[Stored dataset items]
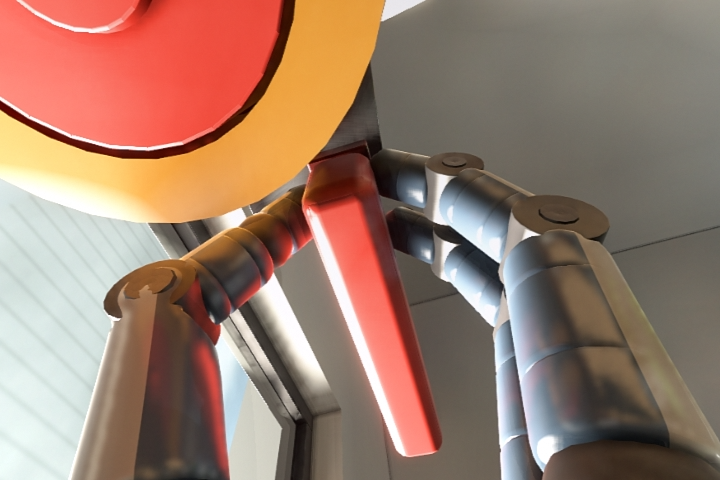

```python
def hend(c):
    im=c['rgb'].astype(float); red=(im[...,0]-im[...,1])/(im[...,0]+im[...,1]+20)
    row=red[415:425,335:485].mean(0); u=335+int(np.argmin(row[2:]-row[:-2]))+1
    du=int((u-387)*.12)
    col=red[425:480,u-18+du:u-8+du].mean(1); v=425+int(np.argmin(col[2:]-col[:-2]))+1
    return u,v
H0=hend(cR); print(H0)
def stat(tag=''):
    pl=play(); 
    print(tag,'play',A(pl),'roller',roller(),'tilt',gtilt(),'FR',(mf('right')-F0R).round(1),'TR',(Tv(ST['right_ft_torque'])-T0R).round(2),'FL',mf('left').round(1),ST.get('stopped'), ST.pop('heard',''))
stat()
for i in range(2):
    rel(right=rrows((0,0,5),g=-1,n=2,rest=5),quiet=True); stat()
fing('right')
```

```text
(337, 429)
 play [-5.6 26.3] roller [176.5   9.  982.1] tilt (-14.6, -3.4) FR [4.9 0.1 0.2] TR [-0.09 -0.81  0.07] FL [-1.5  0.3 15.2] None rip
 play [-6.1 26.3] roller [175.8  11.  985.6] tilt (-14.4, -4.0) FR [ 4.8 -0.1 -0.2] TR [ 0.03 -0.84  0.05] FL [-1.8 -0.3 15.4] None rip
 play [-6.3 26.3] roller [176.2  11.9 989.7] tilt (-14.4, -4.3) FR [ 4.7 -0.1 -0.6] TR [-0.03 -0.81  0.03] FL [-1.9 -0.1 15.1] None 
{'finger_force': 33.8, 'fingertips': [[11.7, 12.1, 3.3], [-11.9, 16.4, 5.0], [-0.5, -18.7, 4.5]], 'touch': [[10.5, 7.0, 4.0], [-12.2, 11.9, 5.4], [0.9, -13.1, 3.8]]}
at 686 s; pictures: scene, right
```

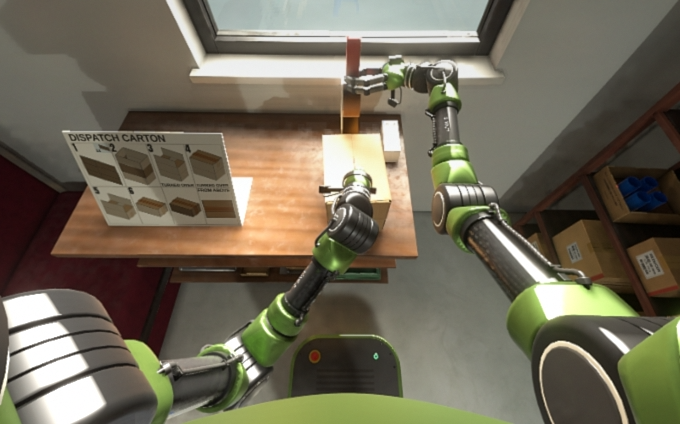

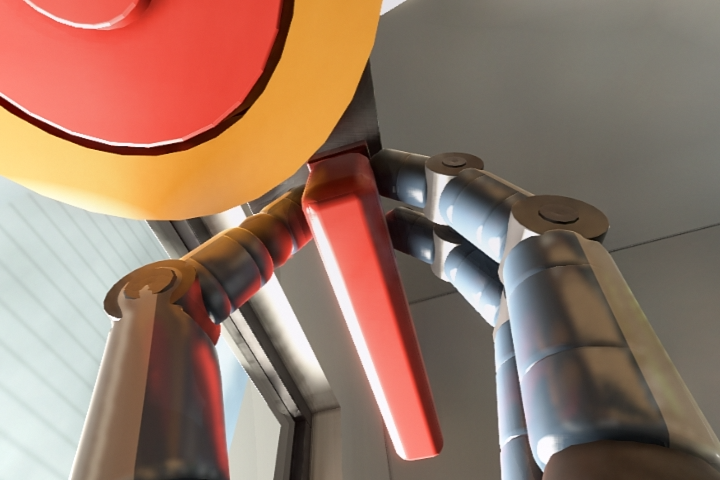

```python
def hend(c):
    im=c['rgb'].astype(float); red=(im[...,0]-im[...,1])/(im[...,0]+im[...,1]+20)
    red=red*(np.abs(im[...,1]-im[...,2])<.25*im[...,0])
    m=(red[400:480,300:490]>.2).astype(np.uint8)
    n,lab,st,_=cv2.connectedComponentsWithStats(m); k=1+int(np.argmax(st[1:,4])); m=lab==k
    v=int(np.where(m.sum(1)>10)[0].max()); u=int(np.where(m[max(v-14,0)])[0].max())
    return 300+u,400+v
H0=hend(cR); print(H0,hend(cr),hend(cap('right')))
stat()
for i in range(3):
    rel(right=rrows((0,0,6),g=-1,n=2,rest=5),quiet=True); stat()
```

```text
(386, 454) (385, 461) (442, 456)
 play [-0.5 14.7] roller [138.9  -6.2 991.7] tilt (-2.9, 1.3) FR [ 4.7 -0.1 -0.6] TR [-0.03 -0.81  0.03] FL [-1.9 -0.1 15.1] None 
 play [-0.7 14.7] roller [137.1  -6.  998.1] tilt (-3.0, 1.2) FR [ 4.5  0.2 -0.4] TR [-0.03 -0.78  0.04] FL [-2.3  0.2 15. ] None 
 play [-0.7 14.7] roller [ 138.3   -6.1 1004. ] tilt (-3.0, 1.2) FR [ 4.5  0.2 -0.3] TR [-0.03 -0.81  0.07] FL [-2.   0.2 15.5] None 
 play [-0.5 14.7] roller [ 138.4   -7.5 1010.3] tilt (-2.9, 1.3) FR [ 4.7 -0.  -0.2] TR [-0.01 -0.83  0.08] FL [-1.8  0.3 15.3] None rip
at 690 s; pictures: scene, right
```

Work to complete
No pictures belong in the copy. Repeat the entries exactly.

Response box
```python
def hend(c):
    im=c['rgb'].astype(float); red=(im[...,0]-im[...,1])/(im[...,0]+im[...,1]+20)
    row=red[415:425,335:485].mean(0); u=335+int(np.argmin(row[2:]-row[:-2]))+1
    du=int((u-387)*.12)
    col=red[425:480,u-18+du:u-8+du].mean(1); v=425+int(np.argmin(col[2:]-col[:-2]))+1
    return u,v
H0=hend(cR); print(H0)
def stat(tag=''):
    pl=play(); 
    print(tag,'play',A(pl),'roller',roller(),'tilt',gtilt(),'FR',(mf('right')-F0R).round(1),'TR',(Tv(ST['right_ft_torque'])-T0R).round(2),'FL',mf('left').round(1),ST.get('stopped'), ST.pop('heard',''))
stat()
for i in range(2):
    rel(right=rrows((0,0,5),g=-1,n=2,rest=5),quiet=True); stat()
fing('right')
```

```text
(337, 429)
 play [-5.6 26.3] roller [176.5   9.  982.1] tilt (-14.6, -3.4) FR [4.9 0.1 0.2] TR [-0.09 -0.81  0.07] FL [-1.5  0.3 15.2] None rip
 play [-6.1 26.3] roller [175.8  11.  985.6] tilt (-14.4, -4.0) FR [ 4.8 -0.1 -0.2] TR [ 0.03 -0.84  0.05] FL [-1.8 -0.3 15.4] None rip
 play [-6.3 26.3] roller [176.2  11.9 989.7] tilt (-14.4, -4.3) FR [ 4.7 -0.1 -0.6] TR [-0.03 -0.81  0.03] FL [-1.9 -0.1 15.1] None 
{'finger_force': 33.8, 'fingertips': [[11.7, 12.1, 3.3], [-11.9, 16.4, 5.0], [-0.5, -18.7, 4.5]], 'touch': [[10.5, 7.0, 4.0], [-12.2, 11.9, 5.4], [0.9, -13.1, 3.8]]}
at 686 s; pictures: scene, right
```



```python
def hend(c):
    im=c['rgb'].astype(float); red=(im[...,0]-im[...,1])/(im[...,0]+im[...,1]+20)
    red=red*(np.abs(im[...,1]-im[...,2])<.25*im[...,0])
    m=(red[400:480,300:490]>.2).astype(np.uint8)
    n,lab,st,_=cv2.connectedComponentsWithStats(m); k=1+int(np.argmax(st[1:,4])); m=lab==k
    v=int(np.where(m.sum(1)>10)[0].max()); u=int(np.where(m[max(v-14,0)])[0].max())
    return 300+u,400+v
H0=hend(cR); print(H0,hend(cr),hend(cap('right')))
stat()
for i in range(3):
    rel(right=rrows((0,0,6),g=-1,n=2,rest=5),quiet=True); stat()
```

```text
(386, 454) (385, 461) (442, 456)
 play [-0.5 14.7] roller [138.9  -6.2 991.7] tilt (-2.9, 1.3) FR [ 4.7 -0.1 -0.6] TR [-0.03 -0.81  0.03] FL [-1.9 -0.1 15.1] None 
 play [-0.7 14.7] roller [137.1  -6.  998.1] tilt (-3.0, 1.2) FR [ 4.5  0.2 -0.4] TR [-0.03 -0.78  0.04] FL [-2.3  0.2 15. ] None 
 play [-0.7 14.7] roller [ 138.3   -6.1 1004. ] tilt (-3.0, 1.2) FR [ 4.5  0.2 -0.3] TR [-0.03 -0.81  0.07] FL [-2.   0.2 15.5] None 
 play [-0.5 14.7] roller [ 138.4   -7.5 1010.3] tilt (-2.9, 1.3) FR [ 4.7 -0.  -0.2] TR [-0.01 -0.83  0.08] FL [-1.8  0.3 15.3] None rip
at 690 s; pictures: scene, right
```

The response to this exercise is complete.